I’ll start by admitting that I’ve never been a big fan of Kristen Stewart, with Twilight to thank for this rather negative opinion. However I’ve come to realise she’s actually a decent actress, especially in action packed films, and this really helped me to enjoy Underwater a lot more than I was expecting.

The action in this is virtually nonstop. There’s no lengthy or drawn out introductions, we’re submerged (literally) into the main plot of this film less than 5 minutes in and it continues in this vein throughout. It’s an edge of your seat thrill ride that’s tense and gripping, and there isn’t a dull moment. The horror aspect is rather well done and paired with the unknown and often claustrophobic circumstances the characters find them in and the very good score, it becomes quite a scary and nerve wracking film. The plot is decent and whilst the reveal on the cause of the earthquake isn’t entirely unpredictable, it still proves to be great entertaining.

Sadly despite my gushing, Underwater isn’t perfect. The biggest problem with it is the CGI and special effects. The props and set design themselves look good, but they’re let down when we’re shown these huge CGI underwater scenes that are meant to look impressive but instead look horrendous. I’d be interested to know how this looked on the big screen, but in a home setup it looks decidedly dodgy. And slow motion every time something explodes is cringeworthy.

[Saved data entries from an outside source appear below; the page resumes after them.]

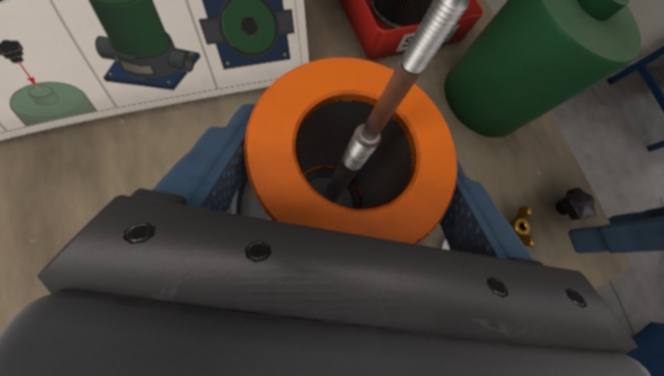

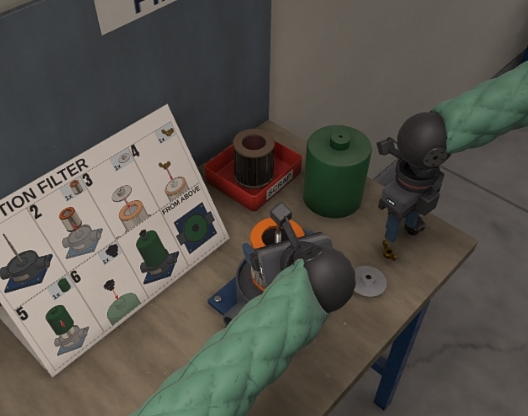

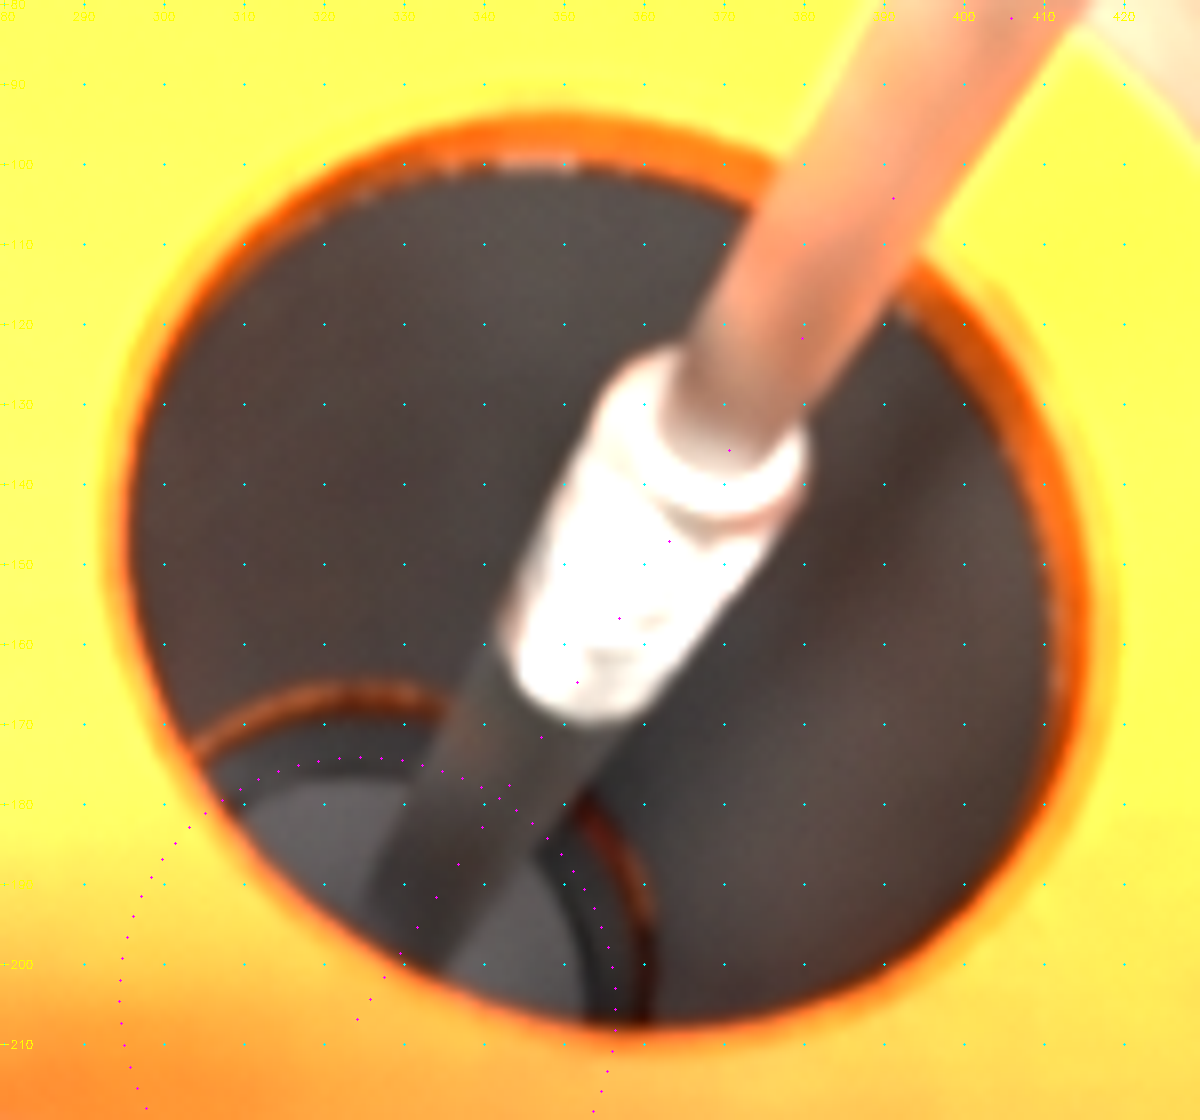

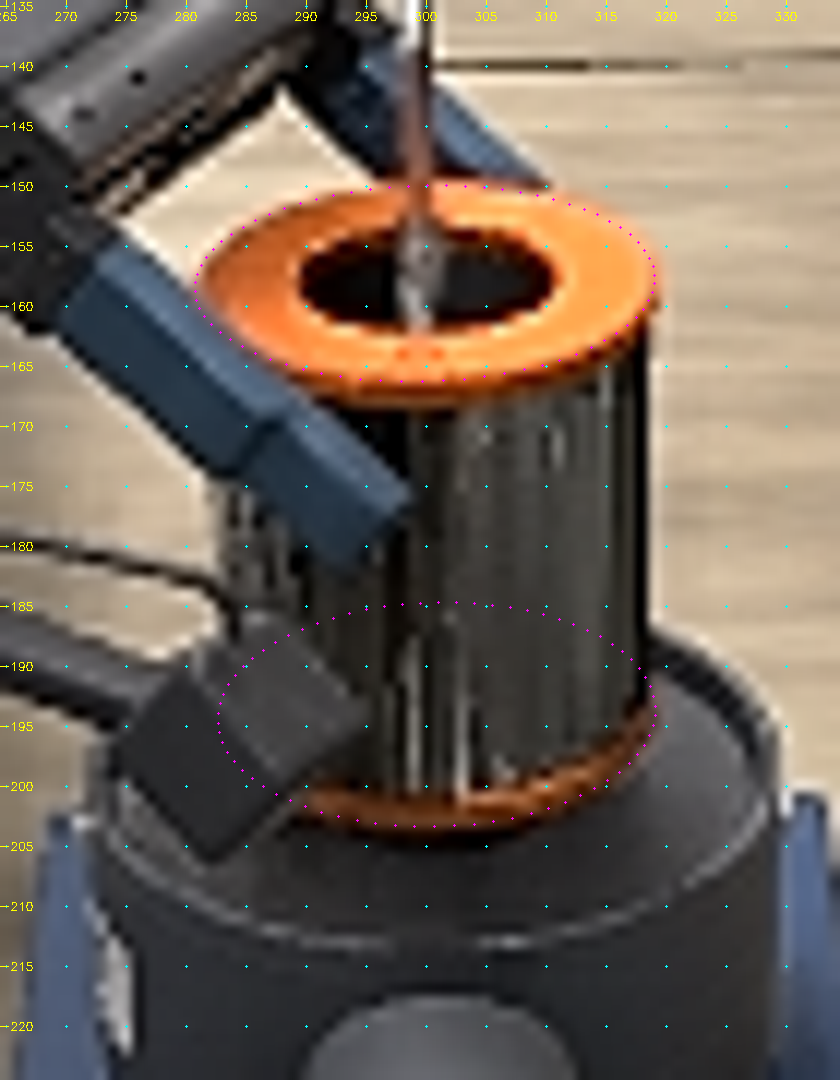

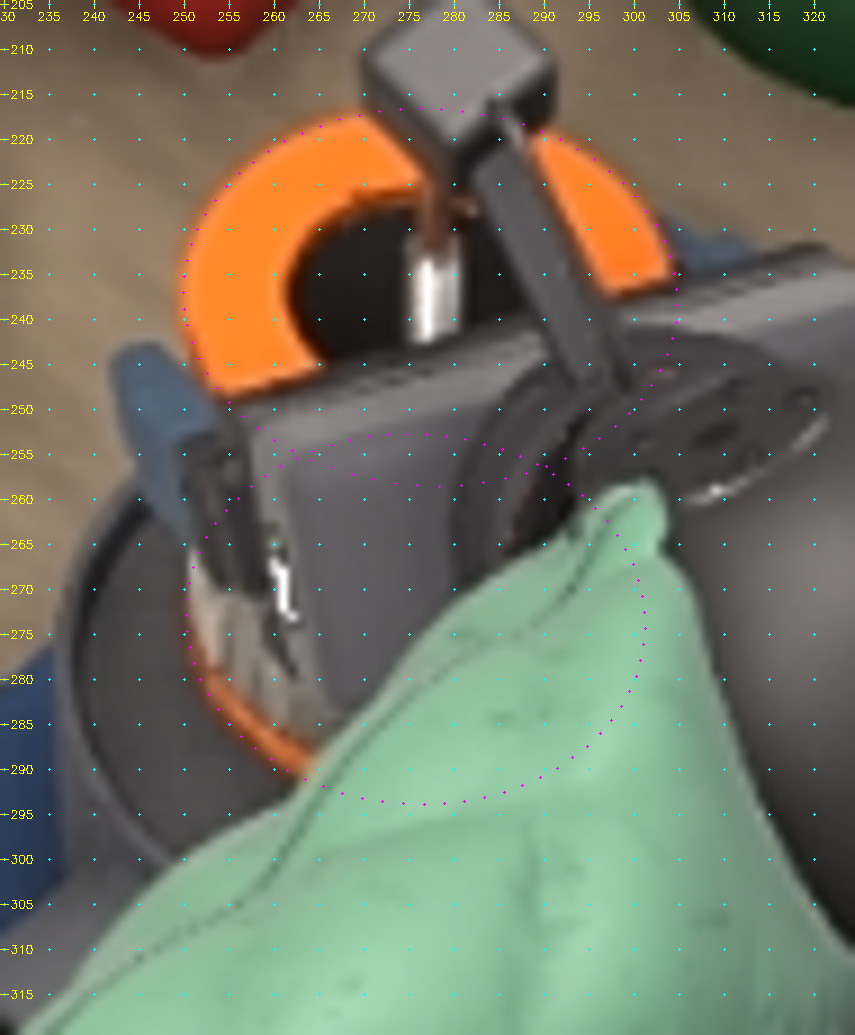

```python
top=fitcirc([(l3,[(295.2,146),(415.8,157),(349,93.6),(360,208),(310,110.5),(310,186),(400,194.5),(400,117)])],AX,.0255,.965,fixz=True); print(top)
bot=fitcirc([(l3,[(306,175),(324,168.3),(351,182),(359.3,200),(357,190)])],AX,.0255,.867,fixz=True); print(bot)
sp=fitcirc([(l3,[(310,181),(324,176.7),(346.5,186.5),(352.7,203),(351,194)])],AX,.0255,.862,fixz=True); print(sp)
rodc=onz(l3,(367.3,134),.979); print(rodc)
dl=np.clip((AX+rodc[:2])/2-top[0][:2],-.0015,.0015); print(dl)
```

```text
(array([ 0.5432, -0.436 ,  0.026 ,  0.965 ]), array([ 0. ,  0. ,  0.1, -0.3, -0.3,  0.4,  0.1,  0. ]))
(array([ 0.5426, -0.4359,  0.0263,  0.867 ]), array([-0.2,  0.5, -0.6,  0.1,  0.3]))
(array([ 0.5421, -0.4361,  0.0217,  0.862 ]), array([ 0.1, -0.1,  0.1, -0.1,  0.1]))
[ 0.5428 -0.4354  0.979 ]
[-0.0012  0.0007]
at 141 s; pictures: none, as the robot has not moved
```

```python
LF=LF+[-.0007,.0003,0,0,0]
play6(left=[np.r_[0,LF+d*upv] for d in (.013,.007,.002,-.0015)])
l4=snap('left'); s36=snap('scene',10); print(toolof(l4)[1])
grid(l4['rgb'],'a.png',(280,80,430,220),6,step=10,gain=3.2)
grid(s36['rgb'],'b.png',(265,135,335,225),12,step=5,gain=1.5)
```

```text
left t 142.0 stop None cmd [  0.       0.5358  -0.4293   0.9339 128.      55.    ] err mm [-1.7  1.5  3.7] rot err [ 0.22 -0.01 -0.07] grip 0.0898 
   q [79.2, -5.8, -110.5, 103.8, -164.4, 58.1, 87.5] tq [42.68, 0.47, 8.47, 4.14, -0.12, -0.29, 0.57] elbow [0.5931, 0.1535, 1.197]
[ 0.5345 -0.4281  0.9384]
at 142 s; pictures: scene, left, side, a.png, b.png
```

Underwater also suffers from your typical survival film clichés. The plot itself is very typical of a survival film, and paired with ridiculous and predictable actions by underdeveloped characters, it lets it down. The cast too are also let down by the cliched characters, and even Vincent Cassel and John Gallagher Jnr are given little to work with. The only character that has had any development whatsoever is Stewart’s Nora, who is a decent and fairly likeable protagonist.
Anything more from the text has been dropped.